Era una de esas perfectas noches primaverales en el valle del Viento Helado, no muy fría pero con una brisa lo bastante fresca para poner la piel de gallina. El cielo relucía con una multitud de estrellas. Drizzt era incapaz de distinguir dónde terminaba el firmamento y dónde empezaba la oscura tundra, pero eso no les importaba ni a él, ni a Bruenor ni a Regis. Guenhwyvar también estaba contenta, y merodeaba por las rocas bajas de la Escalada de Bruenor.

—Son amigos otra vez —dijo el enano, refiriéndose a Catti-brie y a Wulfgar—. Él la necesita ahora, y ella lo está ayudando a volver a la vida.

—No se olvidan así como así seis años de tormento a manos de un demonio como Errtu —se mostró de acuerdo el halfling.

Drizzt sonrió cálidamente, pensando que sus amigos habían vuelto a encontrar su lugar el uno junto al otro. Esa idea, desde luego, condujo al drow a plantearse cuál era su sitio.

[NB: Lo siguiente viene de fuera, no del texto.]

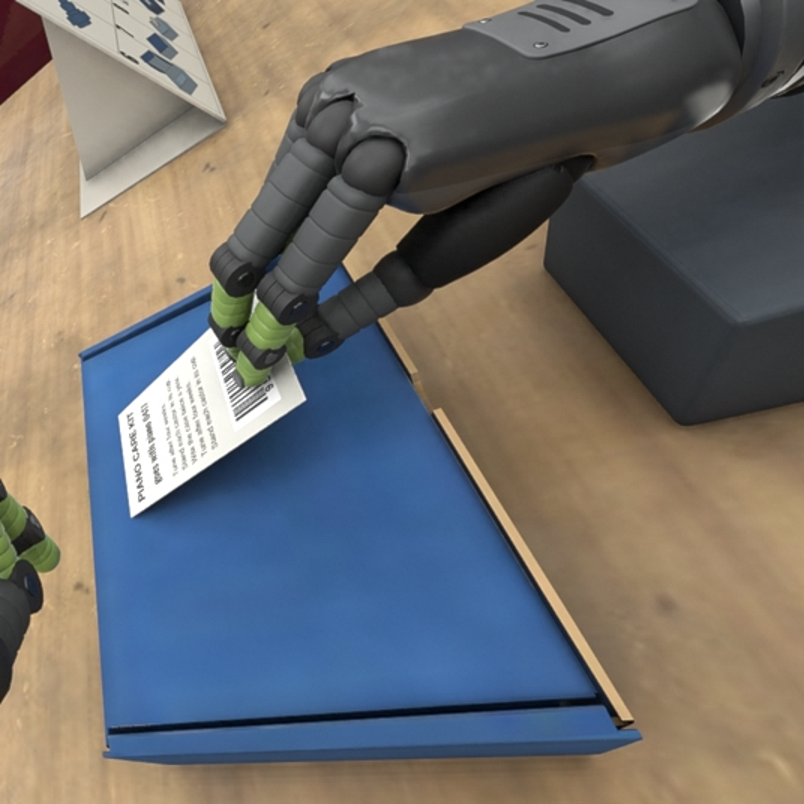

—Creo que iré a reunirme con Deudermont en Luskan —anunció de pronto, inesperadamente—. Y, si no es allí, entonces será en Aguas Profundas.

—Condenado elfo, ¿de qué huyes esta vez? —repuso Bruenor.

Drizzt se volvió a mirarlo y soltó una carcajada.

—No huyo de nada, mi buen enano —replicó—. Pero tengo que hacerlo, primero porque di mi palabra, y segundo porque es en bien de todos. He de llevar la Piedra de Cristal a Cadderly en Espíritu Elevado, en la lejana Carradoon.

—Mi hija dice que ese sitio está al sur de Sundabar —protestó Bruenor, creyendo haber cogido a Drizzt en una mentira—. ¡No se va navegando hasta allí!

—Muy al sur de Sundabar —corroboró el drow—, pero más cerca de Puerta de Baldur que de Aguas Profundas. El Duende del mar es veloz como el viento, y Deudermont me llevará mucho más cerca de Cadderly.

La bravata del enano fue derrotada por la simple lógica.

—Condenado elfo —rezongó—. ¡No soy partidario de meterme otra vez en un maldito bote, pero si no queda más remedio…!

Drizzt lo miró de hito en hito.

—¿Vas a venir? —preguntó.

—¿Es que pensabas que íbamos a quedarnos? —contestó Regis. Y, cuando el drow volvió su mirada perpleja hacia el halfling, éste se apresuró a recordarle que había sido él, y no Drizzt, quien había capturado a Crenshinibon.

—Pues claro que van a ir —sonó una voz familiar en la oscuridad, a cierta distancia—. ¡Y nosotros también!

Un momento después, Cattibrie y Wulfgar remontaban el último tramo del empinado sendero para reunirse con sus amigos.

Drizzt los miró a todos, uno por uno, y después alzó los ojos hacia las estrellas.

—Toda mi vida he buscado un hogar —dijo el drow quedamente—. Toda mi vida he esperado más de lo que se me ofrecía; más que Menzoberranzan, más que unas amistades que estuvieran conmigo sólo por interés. Y siempre pensé en el hogar como un lugar, y, de hecho, lo es, pero no en el sentido físico. Es un lugar que está aquí. —Drizzt se puso la mano sobre el corazón y se volvió a mirar a sus compañeros—. Es el sentimiento suscitado por amigos de verdad.

»Ahora lo sé, y sé que estoy en casa.

—Pero te marchas a Carradoon —señaló Catti-brie suavemente.

—¡Y nosotros con él! —gritó Bruenor.

Drizzt les sonrió y soltó una risa alegre.

—Si las circunstancias no me permiten quedarme en casa —dijo el vigilante—, entonces, simplemente, ¡me la llevaré conmigo!

En alguna parte, no muy lejos, sonó el rugido de Guenhwyvar. Los seis estarían de nuevo en el camino antes del próximo amanecer.